A Milano, in via Signorelli, apre un luogo che racconta molto più del futuro dell’industria di quanto facciano certi convegni pieni di slogan e parole alla moda. Si chiama Innovation Hub ed è il nuovo spazio operativo di ACBC: 400 metri quadrati dove l’innovazione smette di essere teoria e prova a diventare sistema produttivo reale. Perché il punto, oggi, è esattamente questo: tutti parlano di cambiamento, ma quasi nessuno sa come trasformarlo in qualcosa di concreto, applicabile e sostenibile anche dal punto di vista economico.
E allora il progetto guidato da Edoardo Iannuzzi e dal CEO Gio Giacobbe prova a fare una cosa semplice e insieme rivoluzionaria: riportare l’innovazione dentro l’economia reale. Non più soltanto consulenza, ma una piattaforma capace di accompagnare aziende e brand lungo tutta la filiera: materiali, design, produzione, tracciabilità, comunicazione e persino fine vita del prodotto.

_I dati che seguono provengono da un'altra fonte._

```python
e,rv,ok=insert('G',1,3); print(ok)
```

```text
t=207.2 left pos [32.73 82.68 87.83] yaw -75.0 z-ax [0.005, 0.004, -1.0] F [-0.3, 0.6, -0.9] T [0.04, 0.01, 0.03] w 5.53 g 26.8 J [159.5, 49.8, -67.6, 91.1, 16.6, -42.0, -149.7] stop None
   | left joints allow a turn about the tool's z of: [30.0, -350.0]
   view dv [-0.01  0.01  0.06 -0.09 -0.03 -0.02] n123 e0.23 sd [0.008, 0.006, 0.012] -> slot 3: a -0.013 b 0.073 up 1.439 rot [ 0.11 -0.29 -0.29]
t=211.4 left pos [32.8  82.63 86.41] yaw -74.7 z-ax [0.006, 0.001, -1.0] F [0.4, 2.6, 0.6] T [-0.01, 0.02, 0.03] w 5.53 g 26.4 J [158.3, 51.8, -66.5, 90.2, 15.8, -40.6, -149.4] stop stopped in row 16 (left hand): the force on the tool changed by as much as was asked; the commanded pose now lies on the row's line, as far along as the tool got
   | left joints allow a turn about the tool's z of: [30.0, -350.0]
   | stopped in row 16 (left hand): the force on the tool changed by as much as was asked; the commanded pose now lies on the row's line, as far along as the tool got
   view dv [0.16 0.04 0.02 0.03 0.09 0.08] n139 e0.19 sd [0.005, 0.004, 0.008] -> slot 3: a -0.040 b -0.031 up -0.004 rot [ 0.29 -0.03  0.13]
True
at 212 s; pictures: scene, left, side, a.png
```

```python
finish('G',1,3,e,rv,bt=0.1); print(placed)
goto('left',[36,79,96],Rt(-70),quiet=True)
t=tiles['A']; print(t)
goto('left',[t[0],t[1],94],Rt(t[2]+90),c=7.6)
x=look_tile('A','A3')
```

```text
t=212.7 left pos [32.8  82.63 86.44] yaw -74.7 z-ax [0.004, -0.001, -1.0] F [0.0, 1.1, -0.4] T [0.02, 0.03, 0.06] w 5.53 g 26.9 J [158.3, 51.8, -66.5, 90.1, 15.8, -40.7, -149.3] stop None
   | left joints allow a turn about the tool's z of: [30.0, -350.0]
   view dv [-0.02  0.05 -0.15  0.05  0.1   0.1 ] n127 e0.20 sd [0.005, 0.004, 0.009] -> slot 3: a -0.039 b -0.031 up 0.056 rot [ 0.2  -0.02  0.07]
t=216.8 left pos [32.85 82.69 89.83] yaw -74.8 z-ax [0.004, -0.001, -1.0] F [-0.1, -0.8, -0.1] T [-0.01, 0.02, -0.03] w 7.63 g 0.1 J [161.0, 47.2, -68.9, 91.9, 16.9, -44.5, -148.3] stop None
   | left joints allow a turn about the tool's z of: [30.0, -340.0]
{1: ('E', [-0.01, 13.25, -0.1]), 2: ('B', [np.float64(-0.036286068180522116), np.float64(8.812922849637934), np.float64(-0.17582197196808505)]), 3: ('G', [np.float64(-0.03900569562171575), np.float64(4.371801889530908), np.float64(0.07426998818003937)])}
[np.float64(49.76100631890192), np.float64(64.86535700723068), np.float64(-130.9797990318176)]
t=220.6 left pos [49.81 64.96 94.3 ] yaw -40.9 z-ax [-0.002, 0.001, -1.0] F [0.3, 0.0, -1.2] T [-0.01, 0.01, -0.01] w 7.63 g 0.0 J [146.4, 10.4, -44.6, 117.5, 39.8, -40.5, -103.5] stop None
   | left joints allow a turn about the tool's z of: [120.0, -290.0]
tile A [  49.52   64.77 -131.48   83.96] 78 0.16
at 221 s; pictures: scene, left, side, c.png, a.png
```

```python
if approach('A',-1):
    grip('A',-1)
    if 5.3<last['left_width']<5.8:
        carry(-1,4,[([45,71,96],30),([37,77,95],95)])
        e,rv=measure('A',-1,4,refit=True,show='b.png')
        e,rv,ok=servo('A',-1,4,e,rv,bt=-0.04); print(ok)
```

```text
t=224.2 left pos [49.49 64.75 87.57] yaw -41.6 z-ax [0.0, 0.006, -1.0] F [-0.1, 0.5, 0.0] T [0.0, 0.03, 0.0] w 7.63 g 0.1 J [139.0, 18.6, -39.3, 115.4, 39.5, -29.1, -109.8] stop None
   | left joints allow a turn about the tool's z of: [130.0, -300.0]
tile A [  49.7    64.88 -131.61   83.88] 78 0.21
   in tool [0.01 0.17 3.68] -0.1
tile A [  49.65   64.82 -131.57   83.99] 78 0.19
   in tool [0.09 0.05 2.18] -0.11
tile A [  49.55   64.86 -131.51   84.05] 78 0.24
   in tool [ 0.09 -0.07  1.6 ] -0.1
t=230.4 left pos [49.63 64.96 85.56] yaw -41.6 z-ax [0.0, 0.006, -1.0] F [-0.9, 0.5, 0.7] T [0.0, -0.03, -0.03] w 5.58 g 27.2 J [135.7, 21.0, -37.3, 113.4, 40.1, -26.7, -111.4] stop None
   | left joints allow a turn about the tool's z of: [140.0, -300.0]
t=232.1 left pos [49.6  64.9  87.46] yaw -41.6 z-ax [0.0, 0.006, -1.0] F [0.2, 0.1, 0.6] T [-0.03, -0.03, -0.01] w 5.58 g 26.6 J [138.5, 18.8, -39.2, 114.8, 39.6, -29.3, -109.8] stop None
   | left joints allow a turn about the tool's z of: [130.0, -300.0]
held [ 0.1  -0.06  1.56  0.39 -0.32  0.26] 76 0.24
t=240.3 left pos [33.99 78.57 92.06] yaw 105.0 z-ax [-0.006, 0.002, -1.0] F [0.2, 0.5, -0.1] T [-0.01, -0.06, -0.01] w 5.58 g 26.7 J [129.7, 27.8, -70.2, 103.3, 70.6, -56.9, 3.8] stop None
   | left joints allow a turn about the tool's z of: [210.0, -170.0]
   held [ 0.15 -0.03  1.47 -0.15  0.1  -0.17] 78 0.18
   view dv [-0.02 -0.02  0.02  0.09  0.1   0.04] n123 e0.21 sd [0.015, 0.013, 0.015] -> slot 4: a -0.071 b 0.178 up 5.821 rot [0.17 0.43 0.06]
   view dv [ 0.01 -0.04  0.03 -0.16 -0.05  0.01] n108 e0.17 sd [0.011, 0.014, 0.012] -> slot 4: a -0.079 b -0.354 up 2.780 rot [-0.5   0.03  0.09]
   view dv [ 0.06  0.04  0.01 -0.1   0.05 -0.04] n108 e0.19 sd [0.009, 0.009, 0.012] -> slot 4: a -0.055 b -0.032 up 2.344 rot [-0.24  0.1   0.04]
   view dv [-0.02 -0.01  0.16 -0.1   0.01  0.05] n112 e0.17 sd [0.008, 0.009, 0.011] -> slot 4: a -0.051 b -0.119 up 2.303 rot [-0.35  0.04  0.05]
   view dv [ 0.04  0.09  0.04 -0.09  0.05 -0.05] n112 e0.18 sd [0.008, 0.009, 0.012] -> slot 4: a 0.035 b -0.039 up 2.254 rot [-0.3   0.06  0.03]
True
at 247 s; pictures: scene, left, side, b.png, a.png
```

In pratica, un approccio che sostituisce la narrativa con l’efficienza.
Il cuore del sistema è un database con oltre 3.800 materiali e circa 200 realtà tra startup, innovatori e multinazionali monitorate tra Asia, Europa e Stati Uniti. Un osservatorio permanente sull’evoluzione della manifattura e dei processi industriali, con un dettaglio che fa la differenza: qui le soluzioni non vengono scelte perché seguono una tendenza, ma perché funzionano davvero, reggono industrialmente e hanno un senso economico.
Ne parliamo con Edoardo Iannuzzi, Co-Founder & Chief of Innovation di ACBC.

Che novità rappresenta l'Innovation Hub?

Quattrocento metri quadrati in Via Signorelli a Milano, ma pensarlo solo come uno spazio fisico sarebbe riduttivo. L'Innovation Hub è soprattutto un metodo: un modo per portare i brand della moda dentro un mondo — quello della ricerca e sviluppo — in cui storicamente non hanno mai investito, affidandosi sempre e comunque ai fornitori. Qui invece i clienti possono valutare materiali, soluzioni di design e strategie di fine vita dei prodotti attraverso criteri oggettivi: tecnici, economici e ambientali insieme, non separati come accade di solito. Il team di ACBC monitora costantemente cosa offre il mercato e, soprattutto, cosa manca — anticipando i bisogni che i nuovi regolamenti europei renderanno urgenti. Quando un gap tecnologico viene identificato, un comitato scientifico decide se vale la pena sviluppare una tecnologia proprietaria. È un approccio che nel fashion è ancora raro: trasformare l'innovazione da intuizione a scelta basata su dati.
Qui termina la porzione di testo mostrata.